Sam Mirza'nın aktardığı bu olayı geçenlerde okudum, öyle anlamlı ki paylaşmadan olmayacak. Olayın baş kahramanlarına gelince... Bir giriş yapalım. Asıl oğlan, Habibi adlı gizemci Türkmen ozanı . Adsız kahraman da Sultan Yakub'un bir subayı. Olay büyük olasılıkla 1480 lerde geçiyor, Akkoyunlu topraklarında. Hani, Akkoyunlu toprağı neresidir derseniz... O yıllarda şöyle, Kafkas dağlarından Diyarbakır'a oradan Umman denizine uzanır gider. Bir yanı Horasan'dır öbür yanı Fırat. O topraklara ne olmuşdur, bir toprak ne zaman, nasıl, kimin olur derseniz....
Ooooo....O apayrı, upuzun, kanlı mı kanlı kirli mi kirli bambaşka bir anlatı olur, herkes bir yerinden işine geldiği gibi çekiştirir.
Biz gelelim Habibi ile adsız subaya.
Sultan Yakub, ava çıktığı bir gün yamaçta oynayan kuzuları görmüş. Merak etmiş, kimindir, subaylarından birini –bizim adsızı- göndermiş öğrenmesi için. Adsız sormuş, yanıt alamamış. Önce adını vereymiş, belki Habibi de alttan alırmış ya... Anlatı bu... Bizim adsız bir daha sormuş.

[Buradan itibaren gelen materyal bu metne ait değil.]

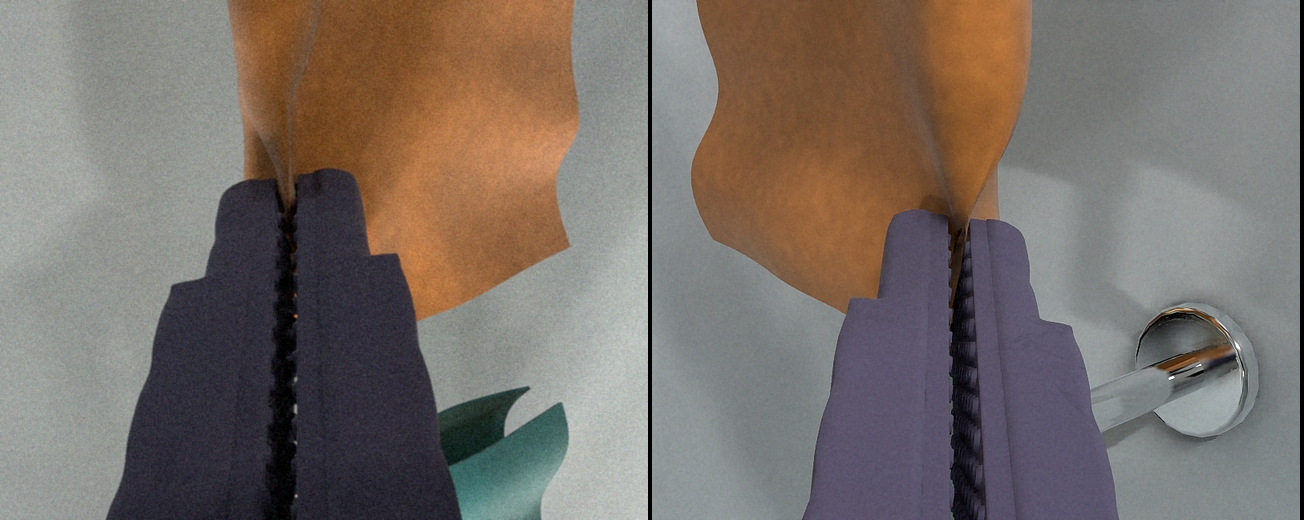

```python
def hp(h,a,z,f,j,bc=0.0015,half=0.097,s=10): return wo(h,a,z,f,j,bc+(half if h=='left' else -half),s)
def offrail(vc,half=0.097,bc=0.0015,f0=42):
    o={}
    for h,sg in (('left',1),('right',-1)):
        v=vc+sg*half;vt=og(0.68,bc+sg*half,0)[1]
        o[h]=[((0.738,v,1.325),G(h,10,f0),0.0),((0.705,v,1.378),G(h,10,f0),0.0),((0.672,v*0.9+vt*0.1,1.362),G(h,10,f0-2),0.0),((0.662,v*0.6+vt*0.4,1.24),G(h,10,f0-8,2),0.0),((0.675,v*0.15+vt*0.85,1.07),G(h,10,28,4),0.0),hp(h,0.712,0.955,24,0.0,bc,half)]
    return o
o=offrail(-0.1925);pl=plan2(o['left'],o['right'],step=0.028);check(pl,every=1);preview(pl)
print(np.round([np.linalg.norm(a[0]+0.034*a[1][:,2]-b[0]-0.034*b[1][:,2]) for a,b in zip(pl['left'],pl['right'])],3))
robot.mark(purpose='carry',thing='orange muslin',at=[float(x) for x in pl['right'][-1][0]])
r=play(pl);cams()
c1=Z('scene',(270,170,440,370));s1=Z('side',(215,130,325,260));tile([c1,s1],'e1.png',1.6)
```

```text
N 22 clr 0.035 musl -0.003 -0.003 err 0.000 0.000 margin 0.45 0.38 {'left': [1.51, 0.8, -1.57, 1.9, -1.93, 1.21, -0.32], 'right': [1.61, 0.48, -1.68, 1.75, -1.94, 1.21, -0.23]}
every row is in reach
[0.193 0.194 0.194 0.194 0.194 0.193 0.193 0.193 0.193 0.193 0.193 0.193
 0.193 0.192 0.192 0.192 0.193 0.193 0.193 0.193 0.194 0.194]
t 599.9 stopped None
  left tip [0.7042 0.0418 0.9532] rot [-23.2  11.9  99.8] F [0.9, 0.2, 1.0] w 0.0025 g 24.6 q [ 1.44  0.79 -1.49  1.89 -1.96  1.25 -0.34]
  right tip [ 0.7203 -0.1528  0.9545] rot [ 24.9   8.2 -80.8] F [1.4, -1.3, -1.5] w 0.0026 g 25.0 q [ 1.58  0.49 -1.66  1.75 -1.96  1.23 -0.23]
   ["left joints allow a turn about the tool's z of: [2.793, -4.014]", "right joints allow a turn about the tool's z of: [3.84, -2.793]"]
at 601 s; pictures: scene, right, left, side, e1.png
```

Subay: Bu kuzular kimindir?
Habibi: Koyunların....
Subay: Onu sormadım. Köyünüzün büyükleri kimlerdir?
Habibi: Öküzler herkesden büyüktür.
Subay: Ben onları da sormuyorum! Şimdi diyelim ki sizin köyünüze gelenler oldu, onları kimler karşılar, onu soruyorum?

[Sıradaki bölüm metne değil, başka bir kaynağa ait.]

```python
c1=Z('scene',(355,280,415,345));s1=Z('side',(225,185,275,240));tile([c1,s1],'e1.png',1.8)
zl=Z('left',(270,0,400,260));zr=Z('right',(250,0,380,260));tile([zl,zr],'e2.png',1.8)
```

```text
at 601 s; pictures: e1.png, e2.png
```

Habibi: Senin gibi bir yabancı köye geldiğinde, onu köyün kapısında köpeklerimiz karşılar.
Subay: Vay.... seni gidi... bir kovalamalıydım ya seni!
Habibi: Kovala ki.... Arkadaşların gitti!
Subay geri dönüp, konuşmayı Sultan Yakub’a anlatır. Sultan’ın pek hoşuna gider bu çocuğun zekası, cesareti. Onu sarayında koruması altına alır. Çok iyi bir eğitim gören Habibi ise, yazdığı şiirlerle Fuzuli’yi bile hayran bırakarak hakkını verir zekasının, tüm emeklerin...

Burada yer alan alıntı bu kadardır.